Gauguin, being a calculating, ex-financial man, with an eye ever inclined towards the Parisian art market (with which he was in regular contact thanks to a very good postal service), loved to mystify and to myth-make.
His Tahitian females are usually seductively impassive models of sexual allure, crouching panther-like as if ready to spring (as here). Or they brood. Or they stand, statuesque and bare-breasted, as if they were freshly awakened spirit beings of great natural beauty and startling youthfulness. Or they lie on their sides, dreaming dreams whose meanings are surely known only to the equally mystifying local gods, which are often represented in these works, though not here. In short, they are all near-perfect models of male commodification.
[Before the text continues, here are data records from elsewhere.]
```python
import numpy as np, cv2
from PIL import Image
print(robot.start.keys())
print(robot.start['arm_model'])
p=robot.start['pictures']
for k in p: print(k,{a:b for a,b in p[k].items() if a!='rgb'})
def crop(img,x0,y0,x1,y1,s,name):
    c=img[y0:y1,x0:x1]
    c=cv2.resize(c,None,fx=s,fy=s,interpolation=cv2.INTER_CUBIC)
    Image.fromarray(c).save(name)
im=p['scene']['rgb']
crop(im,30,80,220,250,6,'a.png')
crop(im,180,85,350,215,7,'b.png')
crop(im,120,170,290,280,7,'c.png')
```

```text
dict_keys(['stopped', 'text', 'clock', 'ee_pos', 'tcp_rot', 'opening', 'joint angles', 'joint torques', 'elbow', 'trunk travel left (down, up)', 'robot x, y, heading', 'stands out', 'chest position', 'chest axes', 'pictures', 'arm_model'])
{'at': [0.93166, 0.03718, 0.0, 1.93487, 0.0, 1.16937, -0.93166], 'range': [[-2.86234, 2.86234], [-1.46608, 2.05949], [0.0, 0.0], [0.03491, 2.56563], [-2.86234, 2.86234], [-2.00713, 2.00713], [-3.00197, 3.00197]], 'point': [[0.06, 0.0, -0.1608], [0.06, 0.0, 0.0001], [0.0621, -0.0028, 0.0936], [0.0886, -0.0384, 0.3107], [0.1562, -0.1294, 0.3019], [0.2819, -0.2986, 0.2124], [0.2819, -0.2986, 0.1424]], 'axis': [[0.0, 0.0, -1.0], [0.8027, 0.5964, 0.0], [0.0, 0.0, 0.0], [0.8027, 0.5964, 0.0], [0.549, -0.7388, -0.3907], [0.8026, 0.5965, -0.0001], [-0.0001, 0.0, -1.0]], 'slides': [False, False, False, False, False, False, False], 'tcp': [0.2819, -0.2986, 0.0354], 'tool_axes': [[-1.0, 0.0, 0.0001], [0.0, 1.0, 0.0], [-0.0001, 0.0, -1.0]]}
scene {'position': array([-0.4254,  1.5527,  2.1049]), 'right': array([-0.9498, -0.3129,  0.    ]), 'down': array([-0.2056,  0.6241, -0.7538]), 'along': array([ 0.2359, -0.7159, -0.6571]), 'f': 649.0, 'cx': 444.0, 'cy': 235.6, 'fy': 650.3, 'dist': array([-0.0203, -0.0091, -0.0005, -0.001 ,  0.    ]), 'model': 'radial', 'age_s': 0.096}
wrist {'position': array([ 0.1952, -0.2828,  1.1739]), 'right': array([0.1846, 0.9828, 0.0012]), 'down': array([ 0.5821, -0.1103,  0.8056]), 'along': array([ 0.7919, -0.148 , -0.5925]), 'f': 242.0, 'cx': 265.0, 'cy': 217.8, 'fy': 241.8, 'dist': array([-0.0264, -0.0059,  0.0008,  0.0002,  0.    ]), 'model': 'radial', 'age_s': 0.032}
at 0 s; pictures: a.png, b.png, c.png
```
The baffling Tahitian phrase which Gauguin gives as the painting’s title (Nafea faa ipoipo - helpfully translated into English: 'When will you marry?') is one that, according to Gauguin, a great self-publicist, was often tossed in his direction.
Here the European influence rubs up (almost literally) against the local: the woman who crouches in front is in Tahitian dress, the one who overlooks her in European. As so often with Gauguin, the painting pleases us by its general sinuousness: that lake, the shapely tree, the way its elements seem to meld together so smoothly and so harmoniously, as if squeezed down upon one another horizontally.
As we see in the painting, Gauguin was a master of harmonious colour relationships. His juxtapositions surprise and please but, unlike, say, the Fauves, who came shrieking so soon after, they never jar. This adds so much to their sensual allure. That colour warmth contextualises so pleasingly the inscrutable female gaze, as if offering it up to us on a heated plate.
So she seems to be edging towards us, teasingly, pouting deliciously, and twisting her lovely feet as if they were twists of liquorice.
Unlike so many other fantastical Gauguin Tahitians, she may even be about to smile. Her older, stern-faced companion on the other hand, tricked out like a European, may yet restrain her for modesty – or morality’s – sake. Gauguin may not get his catch after all.